For me, however, it had everything to do with the breathtaking beauty of the actress Lyubov Tolkalina who plays
Vera, the female of the trio (playing the Kate Jackson part).  Her male co-stars on the other hand, though
handsome and cute in an offbeat way, will never be mistaken for Russian doubles of Michael Ontkean and Harry
Hamlin, their American counterparts.  When Ontkean planted a kiss on Hamlin’s lips in 1982 and proceeded to
make love to him audience members, both gay and straight gasped.  Straight audiences because they were
shocked to see two well known handsome actors not just playing gay but ACTING gay; gay audiences for the same
reason – but also because for us here at last was the fulfillment of a long cherished fantasy blown up 50 feet high.  
Here it’s the beauty of Tolkalina that’s riveting.  
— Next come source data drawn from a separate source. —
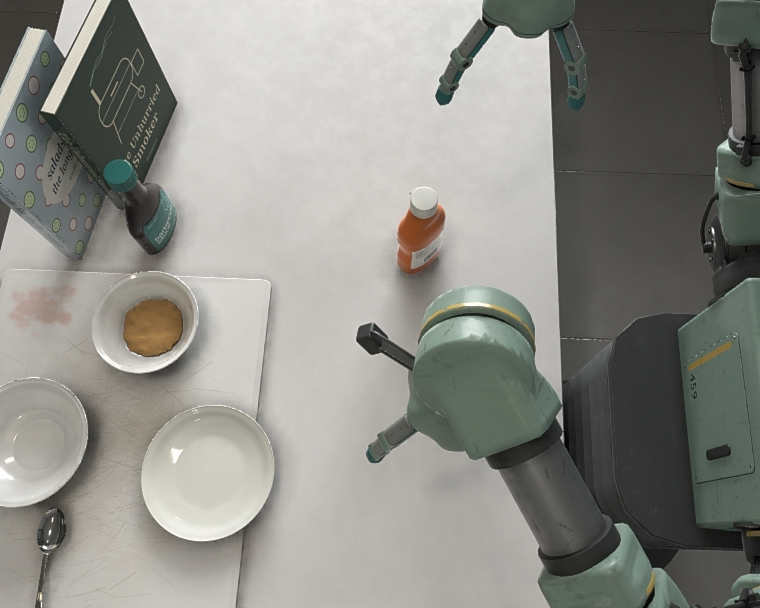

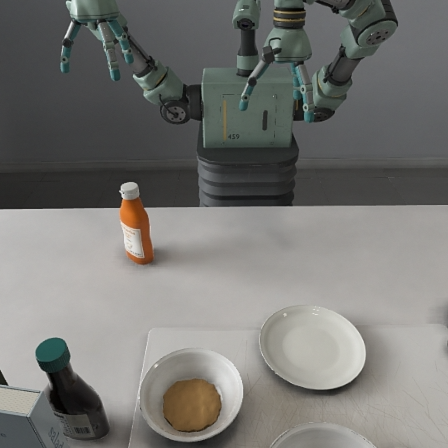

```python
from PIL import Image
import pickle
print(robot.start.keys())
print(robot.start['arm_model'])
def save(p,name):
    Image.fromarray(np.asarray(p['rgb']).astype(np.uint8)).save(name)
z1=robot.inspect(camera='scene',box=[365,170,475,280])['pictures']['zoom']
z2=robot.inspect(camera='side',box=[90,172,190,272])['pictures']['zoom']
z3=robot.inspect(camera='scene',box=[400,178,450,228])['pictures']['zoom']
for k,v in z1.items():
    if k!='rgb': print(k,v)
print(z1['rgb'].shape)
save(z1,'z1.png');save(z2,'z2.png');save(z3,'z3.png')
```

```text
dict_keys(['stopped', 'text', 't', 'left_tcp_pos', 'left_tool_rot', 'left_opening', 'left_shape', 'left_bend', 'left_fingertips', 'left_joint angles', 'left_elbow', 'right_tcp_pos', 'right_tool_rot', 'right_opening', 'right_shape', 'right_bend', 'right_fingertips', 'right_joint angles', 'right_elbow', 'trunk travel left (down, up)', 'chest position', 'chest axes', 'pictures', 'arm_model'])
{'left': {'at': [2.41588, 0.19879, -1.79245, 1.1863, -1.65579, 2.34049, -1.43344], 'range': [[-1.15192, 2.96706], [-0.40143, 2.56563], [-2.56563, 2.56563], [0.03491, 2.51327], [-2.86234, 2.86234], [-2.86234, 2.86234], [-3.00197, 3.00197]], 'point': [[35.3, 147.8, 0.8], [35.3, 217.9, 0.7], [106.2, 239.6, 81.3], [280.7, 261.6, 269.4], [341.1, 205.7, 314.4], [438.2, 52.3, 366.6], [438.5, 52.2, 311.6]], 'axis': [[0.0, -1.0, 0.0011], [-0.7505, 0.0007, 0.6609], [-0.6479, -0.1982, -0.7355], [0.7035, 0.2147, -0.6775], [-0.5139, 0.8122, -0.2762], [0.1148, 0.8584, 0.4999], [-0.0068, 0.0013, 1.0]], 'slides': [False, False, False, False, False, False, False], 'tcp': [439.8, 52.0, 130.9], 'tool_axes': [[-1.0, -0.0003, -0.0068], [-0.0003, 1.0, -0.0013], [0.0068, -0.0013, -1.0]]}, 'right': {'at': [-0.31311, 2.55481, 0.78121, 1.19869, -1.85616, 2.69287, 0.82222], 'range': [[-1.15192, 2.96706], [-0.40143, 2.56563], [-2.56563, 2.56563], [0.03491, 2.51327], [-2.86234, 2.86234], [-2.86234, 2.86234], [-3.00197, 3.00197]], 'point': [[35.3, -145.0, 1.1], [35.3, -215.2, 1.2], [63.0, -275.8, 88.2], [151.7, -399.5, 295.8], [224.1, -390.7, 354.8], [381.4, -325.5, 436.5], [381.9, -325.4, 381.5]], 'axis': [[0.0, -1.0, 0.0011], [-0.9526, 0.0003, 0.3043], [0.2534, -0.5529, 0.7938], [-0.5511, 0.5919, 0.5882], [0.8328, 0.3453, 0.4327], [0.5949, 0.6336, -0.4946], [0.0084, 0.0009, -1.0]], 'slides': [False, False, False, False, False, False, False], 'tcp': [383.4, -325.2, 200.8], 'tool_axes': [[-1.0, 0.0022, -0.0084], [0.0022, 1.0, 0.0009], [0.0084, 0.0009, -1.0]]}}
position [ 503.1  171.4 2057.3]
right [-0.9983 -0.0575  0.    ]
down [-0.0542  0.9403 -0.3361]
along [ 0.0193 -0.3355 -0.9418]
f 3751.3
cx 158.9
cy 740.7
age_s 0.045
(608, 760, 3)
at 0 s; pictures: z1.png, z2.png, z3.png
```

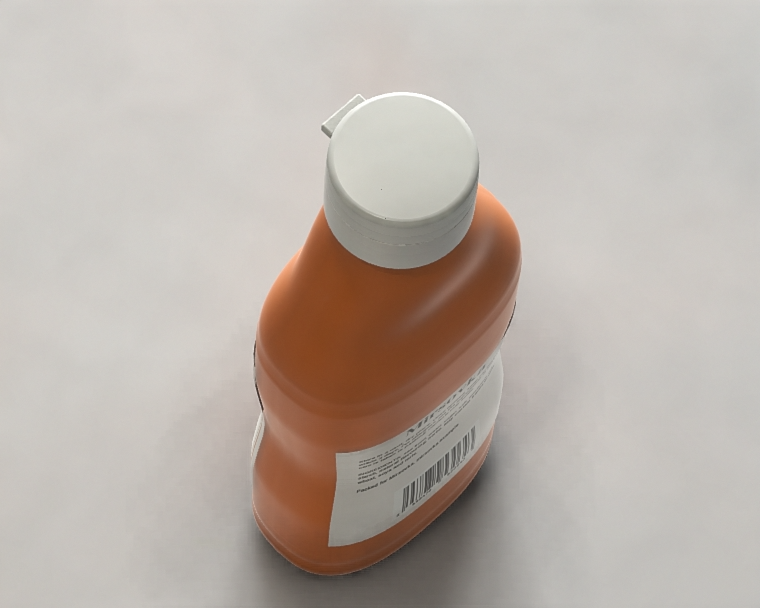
I want to digress for a moment because once again I am discussing the physicality of actors (I think sometimes my
reviews read like lost episodes of In Living Color’s “Men on Film”) but that’s one of the appeals of movies for many
people – the beautiful, sexy, glamorous, offbeat specimens Up There.  I first articulated this after seeing
Making
Love
for the first time.  Ontkean and Hamlin weren’t the mincing fags or murderous drag queens we usually saw
onscreen – they looked like the gorgeous hunks my friends and I saw at the bars.  That was revelatory for me and
I immediately gave myself permission to objectify the onscreen male figures the way my straight movie critic
counterparts had been openly objectifying women onscreen since movies began.  I don’t think this is a practice that
needs a defense but perhaps one that needs to be explained.  To respond to a movie actor’s looks actually seems
an unspoken responsibility for the audience.  To not do so might upset certain movie stars – after all, that’s one of
the reasons the actor’s up there to begin with.  Openly gay audience members also have the additional luck of
being able to openly appreciate both men and women.  In other words, we’re equal opportunity objectifiers!

But back to
You I Love.  At the beginning of the film Vera, a newscaster, accidentally meets advertising executive
Tomofei (Evgeny  Koryakovsky – in the Michael Ontkean role).  Tomofei has been fantasizing about Vera after
watching her broadcasts (more objectifying!) but after the two begin dating, he’s drawn instead to Vera’s unusual
characteristics.  For one, Vera’s a food fetishist who declares, “I lose control of myself – I want to eat all the time”
just before she and Timofei make love for the first time.  Afterwards, instead of a cigarette, she takes a bite out of
a big green apple.  

Timofei, who seems like a convenient sponge for anything that will distract from his boring life, eagerly joins Vera
in her food addiction (who, considering her spectacular figure, must also be a closet bulimic or have a metabolic
rate off the charts) and we get a quick progression of their relationship via a quirky food montage.  But fate, in the
form of simpleton Uloomji (Damir Badmaev – in the Harry Hamlin role) bursts in on the couple’s adventures in
dining paradise.  Tim accidentally hits Ul with his car, knocking him unconscious, and brings him home to make sure
he’s okay.  Soon Ul, who is a free spirit, has seduced Tim.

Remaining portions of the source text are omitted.